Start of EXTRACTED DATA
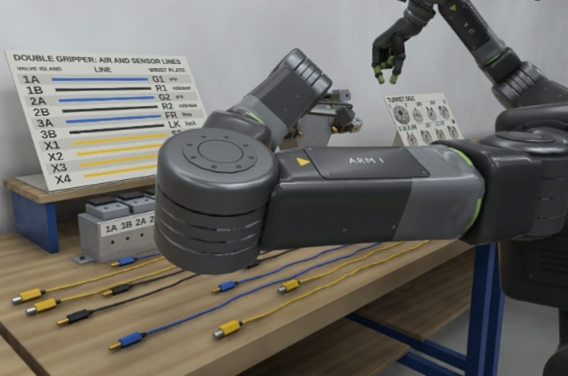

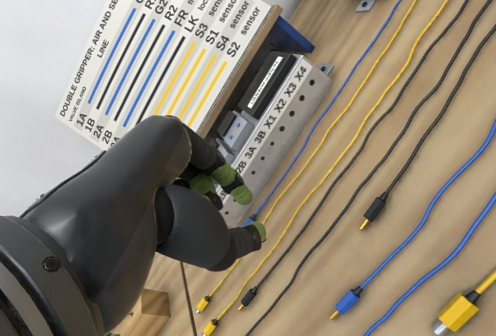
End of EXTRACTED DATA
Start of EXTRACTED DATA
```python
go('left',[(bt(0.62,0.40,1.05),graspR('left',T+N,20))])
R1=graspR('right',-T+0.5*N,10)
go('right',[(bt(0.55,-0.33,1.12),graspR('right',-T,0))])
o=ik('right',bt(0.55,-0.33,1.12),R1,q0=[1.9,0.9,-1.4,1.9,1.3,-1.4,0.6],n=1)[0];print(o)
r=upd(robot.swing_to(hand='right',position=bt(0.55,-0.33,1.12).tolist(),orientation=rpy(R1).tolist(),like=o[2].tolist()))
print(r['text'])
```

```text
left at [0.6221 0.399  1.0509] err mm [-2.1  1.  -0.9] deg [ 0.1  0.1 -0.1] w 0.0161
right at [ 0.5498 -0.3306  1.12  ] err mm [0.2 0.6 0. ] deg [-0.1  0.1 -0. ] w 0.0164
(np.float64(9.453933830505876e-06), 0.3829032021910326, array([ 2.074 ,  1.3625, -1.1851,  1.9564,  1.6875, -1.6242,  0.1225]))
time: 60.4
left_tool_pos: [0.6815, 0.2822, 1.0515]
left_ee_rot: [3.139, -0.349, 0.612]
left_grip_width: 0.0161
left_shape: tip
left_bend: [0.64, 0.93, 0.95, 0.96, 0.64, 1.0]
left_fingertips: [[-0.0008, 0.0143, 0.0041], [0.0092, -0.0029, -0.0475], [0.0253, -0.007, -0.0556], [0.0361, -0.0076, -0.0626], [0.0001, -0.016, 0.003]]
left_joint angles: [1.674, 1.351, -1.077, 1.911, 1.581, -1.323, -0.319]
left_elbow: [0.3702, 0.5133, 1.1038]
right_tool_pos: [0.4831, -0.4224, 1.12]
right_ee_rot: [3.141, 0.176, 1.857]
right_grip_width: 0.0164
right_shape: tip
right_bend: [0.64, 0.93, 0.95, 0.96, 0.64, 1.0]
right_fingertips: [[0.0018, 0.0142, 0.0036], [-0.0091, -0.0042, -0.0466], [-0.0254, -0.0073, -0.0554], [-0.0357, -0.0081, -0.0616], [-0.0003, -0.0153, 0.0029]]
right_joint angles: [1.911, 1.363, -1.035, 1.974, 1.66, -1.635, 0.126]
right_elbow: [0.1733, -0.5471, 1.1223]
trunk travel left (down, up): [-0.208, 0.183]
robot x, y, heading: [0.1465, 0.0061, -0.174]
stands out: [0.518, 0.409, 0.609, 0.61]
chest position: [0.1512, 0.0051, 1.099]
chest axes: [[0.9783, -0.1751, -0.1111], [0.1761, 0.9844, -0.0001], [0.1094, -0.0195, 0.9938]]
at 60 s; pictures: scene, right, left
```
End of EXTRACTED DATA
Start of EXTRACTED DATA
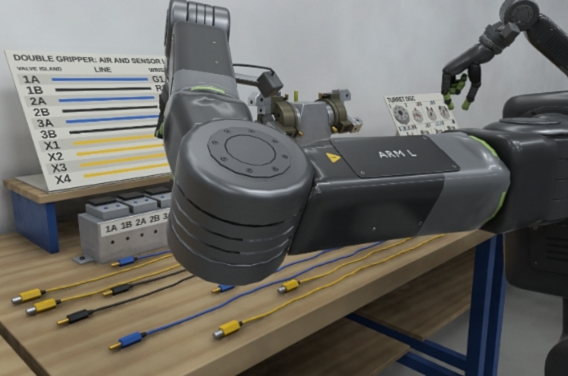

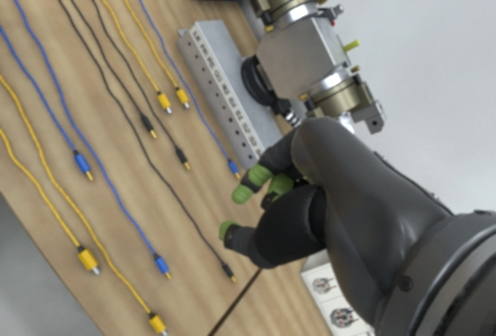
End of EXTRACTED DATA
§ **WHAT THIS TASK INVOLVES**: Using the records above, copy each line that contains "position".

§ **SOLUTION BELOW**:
r=upd(robot.swing_to(hand='right',position=bt(0.55,-0.33,1.12).tolist(),orientation=rpy(R1).tolist(),like=o[2].tolist()))
chest position: [0.1512, 0.0051, 1.099]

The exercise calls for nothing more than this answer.